While his short speech concerned the institutionalization of racism through the Constitution and was informed by his experience as an African-American (or “descendant of an African slave” as he called himself), this closing statement has a broader appeal:
[I]n this bicentennial year, we may not all participate in the festivities with flagwaving fervor. Some may more quietly commemorate the suffering, struggle, and sacrifice that has triumphed over much of what was wrong with the original document, and observe the anniversary with hopes not realized and promises not fulfilled.
Despite being a progressive charter in many ways, I think the millions, living and dead, who experienced a Jim Crow education, were excluded from voting, were told what they could or could not do with their bodies or who they could or could not share their lives with – as a result of this Constitution and its rigid interpretation – may share this sentiment.
But this brings me to a point that is closer to home. As with the US Constitution, Bangladesh’s Constitution of 1972 is a remarkable document.

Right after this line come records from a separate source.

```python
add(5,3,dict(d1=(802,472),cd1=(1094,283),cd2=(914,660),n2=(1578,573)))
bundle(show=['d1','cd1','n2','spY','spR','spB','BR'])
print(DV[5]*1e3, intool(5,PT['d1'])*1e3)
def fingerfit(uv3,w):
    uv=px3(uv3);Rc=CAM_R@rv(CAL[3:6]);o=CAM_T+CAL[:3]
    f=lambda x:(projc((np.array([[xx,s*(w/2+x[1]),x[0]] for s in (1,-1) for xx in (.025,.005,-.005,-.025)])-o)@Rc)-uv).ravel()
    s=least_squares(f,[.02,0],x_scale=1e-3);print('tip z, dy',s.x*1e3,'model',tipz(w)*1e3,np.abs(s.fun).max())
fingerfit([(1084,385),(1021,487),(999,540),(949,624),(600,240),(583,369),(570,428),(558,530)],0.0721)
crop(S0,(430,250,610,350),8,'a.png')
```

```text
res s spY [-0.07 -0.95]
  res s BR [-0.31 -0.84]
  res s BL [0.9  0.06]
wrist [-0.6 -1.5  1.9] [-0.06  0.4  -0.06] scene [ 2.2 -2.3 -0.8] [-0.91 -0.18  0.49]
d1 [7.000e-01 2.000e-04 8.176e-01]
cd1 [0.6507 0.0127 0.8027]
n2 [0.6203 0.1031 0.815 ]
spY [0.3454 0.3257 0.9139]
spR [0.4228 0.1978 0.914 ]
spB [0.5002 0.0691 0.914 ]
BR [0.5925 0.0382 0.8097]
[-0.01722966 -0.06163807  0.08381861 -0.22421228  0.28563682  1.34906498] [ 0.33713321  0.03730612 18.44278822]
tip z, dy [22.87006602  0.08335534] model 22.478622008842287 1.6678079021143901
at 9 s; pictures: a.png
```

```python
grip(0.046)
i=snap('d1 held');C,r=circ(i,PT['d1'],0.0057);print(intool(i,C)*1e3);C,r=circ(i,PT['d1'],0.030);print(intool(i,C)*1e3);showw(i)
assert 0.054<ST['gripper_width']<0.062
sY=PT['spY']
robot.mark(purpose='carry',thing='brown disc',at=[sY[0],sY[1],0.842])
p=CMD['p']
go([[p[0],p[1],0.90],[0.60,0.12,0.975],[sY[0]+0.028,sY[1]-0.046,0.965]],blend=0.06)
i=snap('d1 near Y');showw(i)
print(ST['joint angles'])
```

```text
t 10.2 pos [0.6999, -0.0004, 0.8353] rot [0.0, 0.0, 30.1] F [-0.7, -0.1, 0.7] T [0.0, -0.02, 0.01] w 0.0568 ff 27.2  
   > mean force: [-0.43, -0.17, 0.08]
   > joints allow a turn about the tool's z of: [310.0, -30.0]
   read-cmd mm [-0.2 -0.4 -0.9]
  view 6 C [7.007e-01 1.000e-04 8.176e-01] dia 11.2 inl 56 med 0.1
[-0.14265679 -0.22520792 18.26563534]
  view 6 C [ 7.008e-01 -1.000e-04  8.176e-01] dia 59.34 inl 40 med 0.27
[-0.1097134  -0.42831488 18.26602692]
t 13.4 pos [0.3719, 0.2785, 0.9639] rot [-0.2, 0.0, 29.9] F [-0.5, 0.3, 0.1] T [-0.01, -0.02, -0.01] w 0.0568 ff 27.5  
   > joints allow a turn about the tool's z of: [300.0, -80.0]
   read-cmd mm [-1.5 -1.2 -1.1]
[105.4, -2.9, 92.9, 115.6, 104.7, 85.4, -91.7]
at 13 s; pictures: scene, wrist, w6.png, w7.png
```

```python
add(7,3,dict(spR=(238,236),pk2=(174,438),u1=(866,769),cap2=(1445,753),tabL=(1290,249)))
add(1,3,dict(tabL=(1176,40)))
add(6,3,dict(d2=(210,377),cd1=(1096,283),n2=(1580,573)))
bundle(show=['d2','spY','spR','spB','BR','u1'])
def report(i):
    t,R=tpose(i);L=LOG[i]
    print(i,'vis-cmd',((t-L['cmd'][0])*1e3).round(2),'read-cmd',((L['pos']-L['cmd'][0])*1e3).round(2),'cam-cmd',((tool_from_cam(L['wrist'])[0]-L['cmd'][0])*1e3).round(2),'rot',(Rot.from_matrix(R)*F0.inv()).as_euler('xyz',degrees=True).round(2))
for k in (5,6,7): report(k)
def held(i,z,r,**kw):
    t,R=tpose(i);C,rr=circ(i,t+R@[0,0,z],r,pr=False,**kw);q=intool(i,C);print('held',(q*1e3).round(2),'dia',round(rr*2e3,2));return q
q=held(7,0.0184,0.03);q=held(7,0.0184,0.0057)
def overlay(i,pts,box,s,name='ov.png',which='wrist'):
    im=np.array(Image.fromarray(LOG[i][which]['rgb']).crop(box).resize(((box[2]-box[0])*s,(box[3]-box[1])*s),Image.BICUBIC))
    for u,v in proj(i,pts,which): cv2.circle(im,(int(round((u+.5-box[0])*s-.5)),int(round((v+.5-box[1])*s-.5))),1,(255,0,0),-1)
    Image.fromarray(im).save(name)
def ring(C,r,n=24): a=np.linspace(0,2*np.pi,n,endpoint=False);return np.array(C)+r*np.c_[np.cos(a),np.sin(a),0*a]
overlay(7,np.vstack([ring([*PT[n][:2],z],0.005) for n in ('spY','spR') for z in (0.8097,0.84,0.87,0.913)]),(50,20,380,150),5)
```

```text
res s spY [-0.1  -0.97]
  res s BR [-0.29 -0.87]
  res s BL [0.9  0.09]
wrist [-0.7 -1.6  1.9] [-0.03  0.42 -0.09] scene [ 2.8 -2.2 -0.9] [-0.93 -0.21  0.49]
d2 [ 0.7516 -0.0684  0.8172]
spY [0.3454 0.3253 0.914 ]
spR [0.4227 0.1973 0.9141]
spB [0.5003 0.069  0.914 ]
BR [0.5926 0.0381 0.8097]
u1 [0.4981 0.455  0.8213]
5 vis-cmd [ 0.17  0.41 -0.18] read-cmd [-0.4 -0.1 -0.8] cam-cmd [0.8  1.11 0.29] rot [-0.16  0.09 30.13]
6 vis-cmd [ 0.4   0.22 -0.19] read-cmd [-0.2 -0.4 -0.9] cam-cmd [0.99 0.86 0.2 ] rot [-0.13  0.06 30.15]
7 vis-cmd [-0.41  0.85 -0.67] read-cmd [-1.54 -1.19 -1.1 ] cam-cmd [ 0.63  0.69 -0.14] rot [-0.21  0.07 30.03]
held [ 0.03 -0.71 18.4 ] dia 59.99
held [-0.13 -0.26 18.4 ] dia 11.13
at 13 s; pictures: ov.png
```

It pledged the State to “the high ideals of nationalism, socialism, democracy and secularism” and stirringly envisions a society where political, economic and social justice and equality are assured. It is unfortunate that this bold document did not have much time to establish itself in our nation’s consciousness before being subverted. Since 2009, we have been on a tortuous path to undo the damage wrought by a series of authoritarian interregnums, with the view of re-establishing our original values. These amendments have ranged from the reintroduction of socialism as a fundamental state policy to abolishing the Supreme Judicial Council and reinstating Parliament as the organ responsible for recommending the removal of judges to the President. Perhaps the most controversial decision was to scrap the Caretaker Government system that had been used in each national election since 1991.
As to be expected, this was a politically charged process. Some claimed that such a move threatens to ossify the Constitution and denies the (purported) improvements made to its provisions through subsequent amendments. Whether the Constitution is fossilised or not, will largely depend on the future action of our Courts and Parliament. Leaving aside the essentially political question of whether one electoral process is superior to another, or one judicial investigation procedure is better than another, a study needs to be undertaken on whether our higher courts consistently adopt an ‘originalist’ approach to constitutional interpretation or construe it as a living document. Similarly, it is necessary to note the additions made, that were not envisioned by the drafters. An earlier Government included a quota for 50 female MPs (which, till date, has been retained) and through the Fifteenth Amendment, a new fundamental principle of state policy was added to preserve the environment and biodiversity.
I hope that through the application of the legislative and judicial mind, the outstanding debate on minority rights and recognition will also be prudently settled so that during the Golden Jubilee of our Constitution, there are far fewer suffering quietly than they did in the US over two centuries.